METHODS - Patients (n=40) with cardiogenic shock undergoing primary percutaneous coronary intervention without classical indication for mild therapeutic hypothermia underwent randomization in a 1:1 fashion to mild therapeutic hypothermia for 24 h or control. The primary endpoint was cardiac power index at 24 h; secondary endpoints included other hemodynamic parameters as well as serial measurements of arterial lactate.

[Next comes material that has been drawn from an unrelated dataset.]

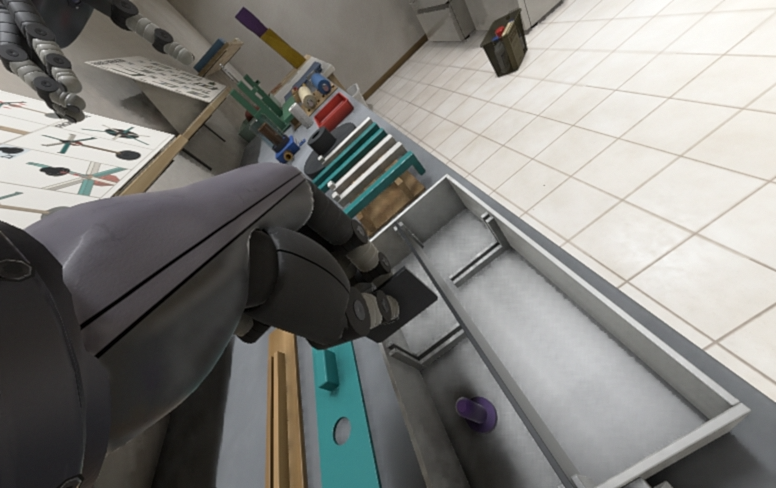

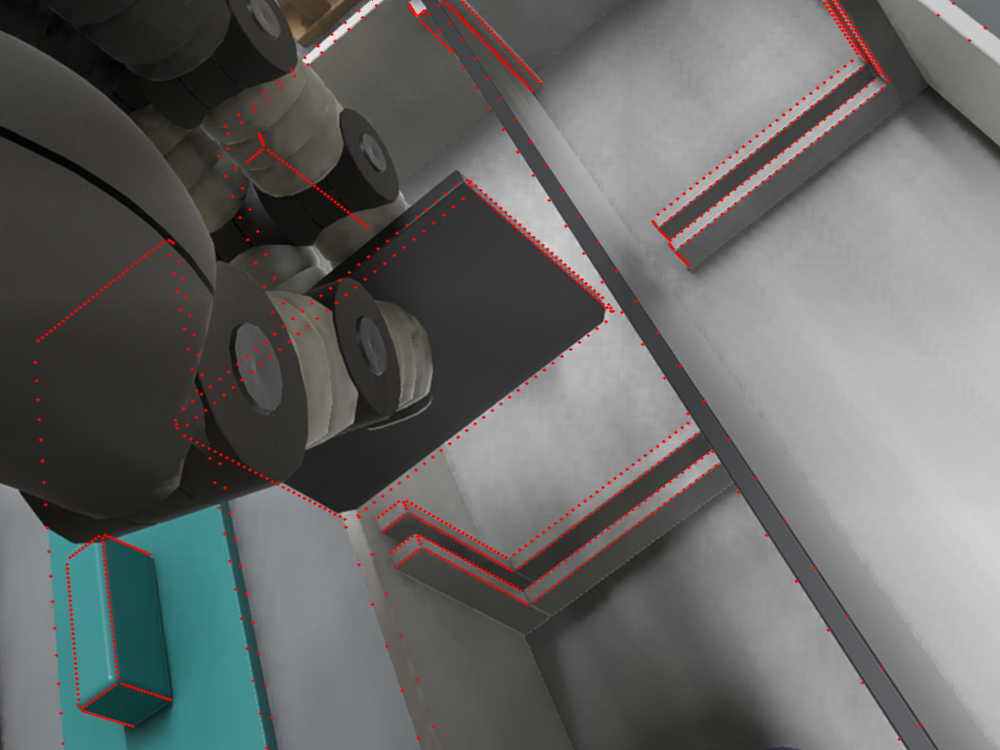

RESULTS - No relevant differences were observed for the primary endpoint cardiac power index at 24 h (mild therapeutic hypothermia vs. control: 0.41 [interquartile range 0.31-0.52] vs. 0.36 [inter-quartile range 0.31-0.48] W/m2; p=0.50, median difference -0.025 [95% confidence interval -0.12 to 0.06 W/m2]). Similarly, all other hemodynamic measurements were not statistically different. Arterial lactate levels at 6, 8 and 10 hours were significantly higher in patients in the MTH group with a slower decline (p for interaction 0.03). There were no differences in 30-day mortality: (60 vs. 50%, hazard ratio 1.27 [95% confidence interval 0.55-2.94]; p=0.55).


CONCLUSIONS - In this randomized trial mild therapeutic hypothermia failed to show a substantial beneficial effect in patients with cardiogenic shock after acute myocardial infarction on cardiac power index at 24 h.


CLINICAL TRAIL REGISTRATION - URL: www.clinicaltrials.gov Unique Identifier: NCT01890317.